Entre os originais, há três poemas de Alexandre O’Neill, musicados, respectivamente, por Filipe Teixeira, Carlos Teixeira e Luís Figueiredo: Soneto inglês (a abrir o disco), O Tejo corre no Tejo e, penúltimo tema dos 15 que foram gravados, Um Carnaval. Refira-se que não há ligações familiares entre os três Teixeiras que figuram no disco, “é só o nome.”
Há também um fado com música de Mário Laginha, Graças de Lisboa, com letra de António Vilar da Costa. “O Miguel Amaral tinha lá colectâneas de poetas populares, com poemas que gravados muito poucas vezes ou já esquecidos. E esse tema, apesar de ser de um poeta popular muito antigo, ainda hoje é actual. E o Miguel Amaral teve a inteligência, e a amizade, de pedir ao Mário Laginha para compor um fado tradicional para ele.” Mas há várias letras novas, como a que escreveu o também jovem fadista Marco Oliveira, Nenhum de nós, para a qual Miguel Amaral escreveu um fado que baptizou Alexandrino do Amaral.
Influências antigas e novas
O disco de estreia de Miguel Xavier já teve uma primeira apresentação este ano, no Porto, no Mosteiro de São Bento da Vitória. Foi no Dia Mundial da Música, 1 de Outubro. Agora no Teatro Villaret, também com encenação de Nuno Carinhas, Miguel juntará aos fados do disco outros que vem cantando desde o início da sua carreira. “Vai ter quase todos os fados deste disco, mas terá também outros, como o Fado Rosita [de Joaquim Campos] com um poema de David Mourão-Ferreira, que fazia parte do repertório de Maria do Rosário Bettencourt, um fado que eu canto todos os dias, há bastante tempo [Quatro estações]. O espaço é diferente, porque é uma sala e não um claustro, mas o mote e a ideia estética são os mesmos que presidiram ao espectáculo no Mosteiro de São Bento da Vitória.”

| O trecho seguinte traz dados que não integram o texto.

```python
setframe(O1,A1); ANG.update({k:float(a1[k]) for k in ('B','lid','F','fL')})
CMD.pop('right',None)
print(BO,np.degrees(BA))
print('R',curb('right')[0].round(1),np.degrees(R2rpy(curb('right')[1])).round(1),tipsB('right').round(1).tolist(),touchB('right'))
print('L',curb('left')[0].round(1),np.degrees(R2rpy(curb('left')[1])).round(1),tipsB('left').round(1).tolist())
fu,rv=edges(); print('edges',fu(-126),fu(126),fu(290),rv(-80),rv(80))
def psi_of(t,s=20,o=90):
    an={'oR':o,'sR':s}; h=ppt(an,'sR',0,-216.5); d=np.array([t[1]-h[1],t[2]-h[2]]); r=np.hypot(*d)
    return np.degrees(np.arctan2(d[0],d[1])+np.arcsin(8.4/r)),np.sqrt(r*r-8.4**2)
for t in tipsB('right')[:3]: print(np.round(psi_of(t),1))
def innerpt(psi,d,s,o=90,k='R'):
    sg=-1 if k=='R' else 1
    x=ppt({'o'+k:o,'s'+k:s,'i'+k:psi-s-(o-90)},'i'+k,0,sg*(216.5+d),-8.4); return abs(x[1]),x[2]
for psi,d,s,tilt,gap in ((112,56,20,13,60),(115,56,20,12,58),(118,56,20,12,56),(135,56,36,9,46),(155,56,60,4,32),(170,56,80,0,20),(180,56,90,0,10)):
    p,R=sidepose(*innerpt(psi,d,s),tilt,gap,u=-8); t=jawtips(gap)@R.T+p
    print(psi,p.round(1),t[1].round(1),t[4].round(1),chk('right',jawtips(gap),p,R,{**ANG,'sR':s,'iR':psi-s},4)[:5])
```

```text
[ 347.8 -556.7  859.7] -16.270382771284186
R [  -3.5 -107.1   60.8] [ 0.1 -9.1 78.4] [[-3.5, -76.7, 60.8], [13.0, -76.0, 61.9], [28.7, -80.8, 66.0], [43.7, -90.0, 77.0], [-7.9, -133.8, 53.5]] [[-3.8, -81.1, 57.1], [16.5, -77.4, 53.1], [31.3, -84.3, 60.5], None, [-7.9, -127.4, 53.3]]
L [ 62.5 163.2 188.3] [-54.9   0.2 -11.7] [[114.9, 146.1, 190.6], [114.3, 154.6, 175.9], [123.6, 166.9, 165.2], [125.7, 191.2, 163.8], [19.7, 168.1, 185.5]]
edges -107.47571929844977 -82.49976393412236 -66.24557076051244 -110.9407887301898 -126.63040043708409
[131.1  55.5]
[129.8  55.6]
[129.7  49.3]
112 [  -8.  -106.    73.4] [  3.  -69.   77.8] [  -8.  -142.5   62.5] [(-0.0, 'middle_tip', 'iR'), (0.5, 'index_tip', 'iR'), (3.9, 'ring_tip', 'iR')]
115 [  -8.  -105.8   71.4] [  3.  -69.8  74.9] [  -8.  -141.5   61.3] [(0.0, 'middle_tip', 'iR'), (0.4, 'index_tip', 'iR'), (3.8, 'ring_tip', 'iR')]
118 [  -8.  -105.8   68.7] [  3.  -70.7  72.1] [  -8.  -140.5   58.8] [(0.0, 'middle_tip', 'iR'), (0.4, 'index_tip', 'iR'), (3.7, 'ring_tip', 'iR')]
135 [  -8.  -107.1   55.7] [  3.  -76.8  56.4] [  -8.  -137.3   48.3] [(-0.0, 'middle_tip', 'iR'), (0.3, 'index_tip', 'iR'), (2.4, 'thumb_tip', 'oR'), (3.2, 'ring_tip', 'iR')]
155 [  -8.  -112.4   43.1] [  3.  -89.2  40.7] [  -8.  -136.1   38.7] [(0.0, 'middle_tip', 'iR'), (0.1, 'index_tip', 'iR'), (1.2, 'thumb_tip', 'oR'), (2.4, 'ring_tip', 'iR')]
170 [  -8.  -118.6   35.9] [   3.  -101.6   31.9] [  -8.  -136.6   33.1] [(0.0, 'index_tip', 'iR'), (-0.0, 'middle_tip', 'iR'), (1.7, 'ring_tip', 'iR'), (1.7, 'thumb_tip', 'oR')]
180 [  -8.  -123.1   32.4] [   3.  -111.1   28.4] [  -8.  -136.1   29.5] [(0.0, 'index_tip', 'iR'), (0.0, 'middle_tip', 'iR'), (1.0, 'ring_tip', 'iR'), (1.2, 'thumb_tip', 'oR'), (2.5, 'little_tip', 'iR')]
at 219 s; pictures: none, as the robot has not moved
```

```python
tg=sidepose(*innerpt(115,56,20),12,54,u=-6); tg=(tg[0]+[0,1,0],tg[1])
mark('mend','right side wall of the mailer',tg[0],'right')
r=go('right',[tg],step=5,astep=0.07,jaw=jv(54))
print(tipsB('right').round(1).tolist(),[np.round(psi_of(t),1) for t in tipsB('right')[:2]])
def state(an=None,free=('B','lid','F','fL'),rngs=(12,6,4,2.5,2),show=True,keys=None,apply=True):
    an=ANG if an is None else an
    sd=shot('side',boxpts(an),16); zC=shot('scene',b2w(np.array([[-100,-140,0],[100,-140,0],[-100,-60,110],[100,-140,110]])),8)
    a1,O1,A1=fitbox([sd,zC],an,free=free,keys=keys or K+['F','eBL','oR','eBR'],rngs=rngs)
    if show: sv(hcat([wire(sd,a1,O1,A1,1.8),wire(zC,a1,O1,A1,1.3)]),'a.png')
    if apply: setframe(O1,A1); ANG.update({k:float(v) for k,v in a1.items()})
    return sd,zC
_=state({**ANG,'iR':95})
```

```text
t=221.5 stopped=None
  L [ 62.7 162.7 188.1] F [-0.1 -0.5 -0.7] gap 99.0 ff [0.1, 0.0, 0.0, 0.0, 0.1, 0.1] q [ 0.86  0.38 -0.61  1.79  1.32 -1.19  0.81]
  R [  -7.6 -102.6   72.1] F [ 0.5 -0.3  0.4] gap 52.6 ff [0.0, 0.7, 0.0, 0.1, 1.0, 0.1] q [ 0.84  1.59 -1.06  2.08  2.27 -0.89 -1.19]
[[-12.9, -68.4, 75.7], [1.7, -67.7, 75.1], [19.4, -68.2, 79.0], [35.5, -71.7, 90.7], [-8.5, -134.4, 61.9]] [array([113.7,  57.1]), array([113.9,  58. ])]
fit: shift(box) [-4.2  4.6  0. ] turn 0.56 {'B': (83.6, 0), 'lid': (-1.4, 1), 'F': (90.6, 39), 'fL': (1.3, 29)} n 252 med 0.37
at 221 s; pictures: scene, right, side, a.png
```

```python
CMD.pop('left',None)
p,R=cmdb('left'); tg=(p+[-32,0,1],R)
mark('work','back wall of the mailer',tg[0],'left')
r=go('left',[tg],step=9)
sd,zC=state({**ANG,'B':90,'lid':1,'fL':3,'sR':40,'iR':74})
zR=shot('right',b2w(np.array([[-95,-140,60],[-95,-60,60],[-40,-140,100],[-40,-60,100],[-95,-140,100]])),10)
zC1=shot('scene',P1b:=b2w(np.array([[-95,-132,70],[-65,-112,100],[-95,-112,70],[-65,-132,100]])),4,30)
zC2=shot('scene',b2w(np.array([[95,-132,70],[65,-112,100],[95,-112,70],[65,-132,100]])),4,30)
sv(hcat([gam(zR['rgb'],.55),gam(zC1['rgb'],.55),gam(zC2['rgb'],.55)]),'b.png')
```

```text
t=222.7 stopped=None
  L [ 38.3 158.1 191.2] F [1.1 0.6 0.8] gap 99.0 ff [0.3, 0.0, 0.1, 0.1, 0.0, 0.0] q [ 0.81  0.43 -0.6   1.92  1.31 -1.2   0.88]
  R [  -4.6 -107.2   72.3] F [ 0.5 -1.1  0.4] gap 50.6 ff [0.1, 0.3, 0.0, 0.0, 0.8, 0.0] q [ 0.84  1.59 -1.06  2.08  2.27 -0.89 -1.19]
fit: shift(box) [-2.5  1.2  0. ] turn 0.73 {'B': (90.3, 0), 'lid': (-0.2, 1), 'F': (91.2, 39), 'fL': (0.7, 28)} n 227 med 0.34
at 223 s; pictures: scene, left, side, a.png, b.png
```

A forma como Miguel Xavier hoje canta, além das audições ainda na infância, é marcada por várias fases. “Há nomes que trago desde pequenino, que eram os que a minha avó punha a ouvir lá em casa, a Amália Rodrigues e o Alfredo Marceneiro. Depois, à medida que fui crescendo, fui pesquisando cada vez mais fadistas, mais fados, e tentando perceber o que é este mundo tão simples, mas ao mesmo tempo tão complexo.” E foi criando as suas referências. Por exemplo, António Rocha (lisboeta, nascido em 1938): “É das primeiras vozes masculinas que me surgiram e me acompanham até hoje, dizem que tenho muita coisa dele. Mais tarde, o Manuel de Almeida. Depois, da nova geração, à medida que fui começando a cantar, o Camané e o Ricardo Ribeiro. São estas as minhas referências.”